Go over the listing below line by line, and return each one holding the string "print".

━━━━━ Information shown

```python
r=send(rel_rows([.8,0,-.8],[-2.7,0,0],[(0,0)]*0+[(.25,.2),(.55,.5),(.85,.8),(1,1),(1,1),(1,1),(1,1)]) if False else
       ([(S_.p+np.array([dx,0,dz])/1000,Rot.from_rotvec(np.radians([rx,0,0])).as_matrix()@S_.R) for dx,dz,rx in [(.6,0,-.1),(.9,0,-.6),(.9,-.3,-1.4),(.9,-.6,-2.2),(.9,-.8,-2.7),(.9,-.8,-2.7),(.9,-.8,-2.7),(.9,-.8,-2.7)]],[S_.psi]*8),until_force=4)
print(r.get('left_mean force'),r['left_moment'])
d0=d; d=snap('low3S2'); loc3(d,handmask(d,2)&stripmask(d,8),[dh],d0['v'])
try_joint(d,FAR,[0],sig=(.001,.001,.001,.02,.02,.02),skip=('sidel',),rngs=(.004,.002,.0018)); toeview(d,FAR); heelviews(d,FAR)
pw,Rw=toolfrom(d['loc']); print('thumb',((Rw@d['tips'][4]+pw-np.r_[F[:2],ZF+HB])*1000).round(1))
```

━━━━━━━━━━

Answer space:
print(r.get('left_mean force'),r['left_moment'])
pw,Rw=toolfrom(d['loc']); print('thumb',((Rw@d['tips'][4]+pw-np.r_[F[:2],ZF+HB])*1000).round(1))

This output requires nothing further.